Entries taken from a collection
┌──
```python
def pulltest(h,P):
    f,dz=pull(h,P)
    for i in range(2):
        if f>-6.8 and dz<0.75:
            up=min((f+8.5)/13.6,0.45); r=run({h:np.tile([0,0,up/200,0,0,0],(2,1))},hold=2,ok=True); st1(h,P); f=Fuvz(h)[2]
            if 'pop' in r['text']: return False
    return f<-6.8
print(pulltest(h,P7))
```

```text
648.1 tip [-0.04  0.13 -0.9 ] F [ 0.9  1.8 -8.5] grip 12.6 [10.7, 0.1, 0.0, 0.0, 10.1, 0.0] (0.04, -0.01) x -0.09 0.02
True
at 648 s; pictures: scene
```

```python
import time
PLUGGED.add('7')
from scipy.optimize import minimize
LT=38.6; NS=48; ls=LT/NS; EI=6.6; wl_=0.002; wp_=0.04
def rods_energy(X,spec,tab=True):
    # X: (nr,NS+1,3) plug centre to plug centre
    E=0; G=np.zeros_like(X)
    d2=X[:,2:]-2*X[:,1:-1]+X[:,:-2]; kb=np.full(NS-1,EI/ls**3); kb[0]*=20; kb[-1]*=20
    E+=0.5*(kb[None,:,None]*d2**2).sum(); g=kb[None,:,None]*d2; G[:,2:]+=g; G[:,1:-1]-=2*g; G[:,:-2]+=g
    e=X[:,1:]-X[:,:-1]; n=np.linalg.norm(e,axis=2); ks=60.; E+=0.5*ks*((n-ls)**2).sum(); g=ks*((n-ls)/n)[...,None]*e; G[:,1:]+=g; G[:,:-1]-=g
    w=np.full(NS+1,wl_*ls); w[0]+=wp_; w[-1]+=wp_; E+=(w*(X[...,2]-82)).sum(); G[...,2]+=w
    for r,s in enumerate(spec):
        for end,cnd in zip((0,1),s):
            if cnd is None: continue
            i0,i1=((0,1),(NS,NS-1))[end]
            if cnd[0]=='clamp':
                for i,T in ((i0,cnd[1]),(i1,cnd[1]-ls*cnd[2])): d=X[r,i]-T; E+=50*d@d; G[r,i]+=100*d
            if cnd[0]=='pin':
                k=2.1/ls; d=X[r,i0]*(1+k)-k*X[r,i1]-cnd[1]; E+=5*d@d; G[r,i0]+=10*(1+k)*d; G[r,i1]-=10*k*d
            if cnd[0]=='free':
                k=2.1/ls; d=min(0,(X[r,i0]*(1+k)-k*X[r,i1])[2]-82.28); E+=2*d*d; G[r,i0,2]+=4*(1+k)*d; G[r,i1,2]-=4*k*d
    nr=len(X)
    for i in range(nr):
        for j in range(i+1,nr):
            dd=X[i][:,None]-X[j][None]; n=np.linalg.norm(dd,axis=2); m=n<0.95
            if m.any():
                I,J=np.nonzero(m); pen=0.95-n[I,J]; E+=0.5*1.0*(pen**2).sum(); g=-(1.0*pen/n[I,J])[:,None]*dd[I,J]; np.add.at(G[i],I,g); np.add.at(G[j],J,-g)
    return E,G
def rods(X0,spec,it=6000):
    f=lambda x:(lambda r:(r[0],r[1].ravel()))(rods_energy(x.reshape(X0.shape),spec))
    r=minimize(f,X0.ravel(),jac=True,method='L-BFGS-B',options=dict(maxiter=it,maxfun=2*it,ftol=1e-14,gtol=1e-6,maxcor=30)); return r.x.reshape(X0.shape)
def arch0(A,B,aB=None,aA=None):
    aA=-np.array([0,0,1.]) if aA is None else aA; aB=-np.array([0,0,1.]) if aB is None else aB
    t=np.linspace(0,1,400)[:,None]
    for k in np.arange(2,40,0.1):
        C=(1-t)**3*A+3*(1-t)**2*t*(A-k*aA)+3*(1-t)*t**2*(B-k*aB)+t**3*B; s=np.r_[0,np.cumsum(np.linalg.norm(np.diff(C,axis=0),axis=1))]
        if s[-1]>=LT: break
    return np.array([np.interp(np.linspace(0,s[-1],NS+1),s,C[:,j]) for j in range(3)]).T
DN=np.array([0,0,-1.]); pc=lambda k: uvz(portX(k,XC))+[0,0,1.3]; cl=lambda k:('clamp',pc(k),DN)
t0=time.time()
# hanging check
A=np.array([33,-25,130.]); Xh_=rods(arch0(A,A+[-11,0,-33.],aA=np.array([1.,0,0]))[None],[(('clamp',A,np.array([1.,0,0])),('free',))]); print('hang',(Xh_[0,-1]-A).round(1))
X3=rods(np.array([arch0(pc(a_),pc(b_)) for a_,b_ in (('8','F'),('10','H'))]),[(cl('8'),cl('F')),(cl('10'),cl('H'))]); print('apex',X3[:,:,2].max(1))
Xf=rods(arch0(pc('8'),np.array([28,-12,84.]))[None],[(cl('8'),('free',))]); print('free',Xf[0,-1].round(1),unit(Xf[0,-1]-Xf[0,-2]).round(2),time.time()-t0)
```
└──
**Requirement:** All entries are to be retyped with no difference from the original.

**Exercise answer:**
```python
def pulltest(h,P):
    f,dz=pull(h,P)
    for i in range(2):
        if f>-6.8 and dz<0.75:
            up=min((f+8.5)/13.6,0.45); r=run({h:np.tile([0,0,up/200,0,0,0],(2,1))},hold=2,ok=True); st1(h,P); f=Fuvz(h)[2]
            if 'pop' in r['text']: return False
    return f<-6.8
print(pulltest(h,P7))
```

```text
648.1 tip [-0.04  0.13 -0.9 ] F [ 0.9  1.8 -8.5] grip 12.6 [10.7, 0.1, 0.0, 0.0, 10.1, 0.0] (0.04, -0.01) x -0.09 0.02
True
at 648 s; pictures: scene
```

```python
import time
PLUGGED.add('7')
from scipy.optimize import minimize
LT=38.6; NS=48; ls=LT/NS; EI=6.6; wl_=0.002; wp_=0.04
def rods_energy(X,spec,tab=True):
    # X: (nr,NS+1,3) plug centre to plug centre
    E=0; G=np.zeros_like(X)
    d2=X[:,2:]-2*X[:,1:-1]+X[:,:-2]; kb=np.full(NS-1,EI/ls**3); kb[0]*=20; kb[-1]*=20
    E+=0.5*(kb[None,:,None]*d2**2).sum(); g=kb[None,:,None]*d2; G[:,2:]+=g; G[:,1:-1]-=2*g; G[:,:-2]+=g
    e=X[:,1:]-X[:,:-1]; n=np.linalg.norm(e,axis=2); ks=60.; E+=0.5*ks*((n-ls)**2).sum(); g=ks*((n-ls)/n)[...,None]*e; G[:,1:]+=g; G[:,:-1]-=g
    w=np.full(NS+1,wl_*ls); w[0]+=wp_; w[-1]+=wp_; E+=(w*(X[...,2]-82)).sum(); G[...,2]+=w
    for r,s in enumerate(spec):
        for end,cnd in zip((0,1),s):
            if cnd is None: continue
            i0,i1=((0,1),(NS,NS-1))[end]
            if cnd[0]=='clamp':
                for i,T in ((i0,cnd[1]),(i1,cnd[1]-ls*cnd[2])): d=X[r,i]-T; E+=50*d@d; G[r,i]+=100*d
            if cnd[0]=='pin':
                k=2.1/ls; d=X[r,i0]*(1+k)-k*X[r,i1]-cnd[1]; E+=5*d@d; G[r,i0]+=10*(1+k)*d; G[r,i1]-=10*k*d
            if cnd[0]=='free':
                k=2.1/ls; d=min(0,(X[r,i0]*(1+k)-k*X[r,i1])[2]-82.28); E+=2*d*d; G[r,i0,2]+=4*(1+k)*d; G[r,i1,2]-=4*k*d
    nr=len(X)
    for i in range(nr):
        for j in range(i+1,nr):
            dd=X[i][:,None]-X[j][None]; n=np.linalg.norm(dd,axis=2); m=n<0.95
            if m.any():
                I,J=np.nonzero(m); pen=0.95-n[I,J]; E+=0.5*1.0*(pen**2).sum(); g=-(1.0*pen/n[I,J])[:,None]*dd[I,J]; np.add.at(G[i],I,g); np.add.at(G[j],J,-g)
    return E,G
def rods(X0,spec,it=6000):
    f=lambda x:(lambda r:(r[0],r[1].ravel()))(rods_energy(x.reshape(X0.shape),spec))
    r=minimize(f,X0.ravel(),jac=True,method='L-BFGS-B',options=dict(maxiter=it,maxfun=2*it,ftol=1e-14,gtol=1e-6,maxcor=30)); return r.x.reshape(X0.shape)
def arch0(A,B,aB=None,aA=None):
    aA=-np.array([0,0,1.]) if aA is None else aA; aB=-np.array([0,0,1.]) if aB is None else aB
    t=np.linspace(0,1,400)[:,None]
    for k in np.arange(2,40,0.1):
        C=(1-t)**3*A+3*(1-t)**2*t*(A-k*aA)+3*(1-t)*t**2*(B-k*aB)+t**3*B; s=np.r_[0,np.cumsum(np.linalg.norm(np.diff(C,axis=0),axis=1))]
        if s[-1]>=LT: break
    return np.array([np.interp(np.linspace(0,s[-1],NS+1),s,C[:,j]) for j in range(3)]).T
DN=np.array([0,0,-1.]); pc=lambda k: uvz(portX(k,XC))+[0,0,1.3]; cl=lambda k:('clamp',pc(k),DN)
t0=time.time()
# hanging check
A=np.array([33,-25,130.]); Xh_=rods(arch0(A,A+[-11,0,-33.],aA=np.array([1.,0,0]))[None],[(('clamp',A,np.array([1.,0,0])),('free',))]); print('hang',(Xh_[0,-1]-A).round(1))
X3=rods(np.array([arch0(pc(a_),pc(b_)) for a_,b_ in (('8','F'),('10','H'))]),[(cl('8'),cl('F')),(cl('10'),cl('H'))]); print('apex',X3[:,:,2].max(1))
Xf=rods(arch0(pc('8'),np.array([28,-12,84.]))[None],[(cl('8'),('free',))]); print('free',Xf[0,-1].round(1),unit(Xf[0,-1]-Xf[0,-2]).round(2),time.time()-t0)
```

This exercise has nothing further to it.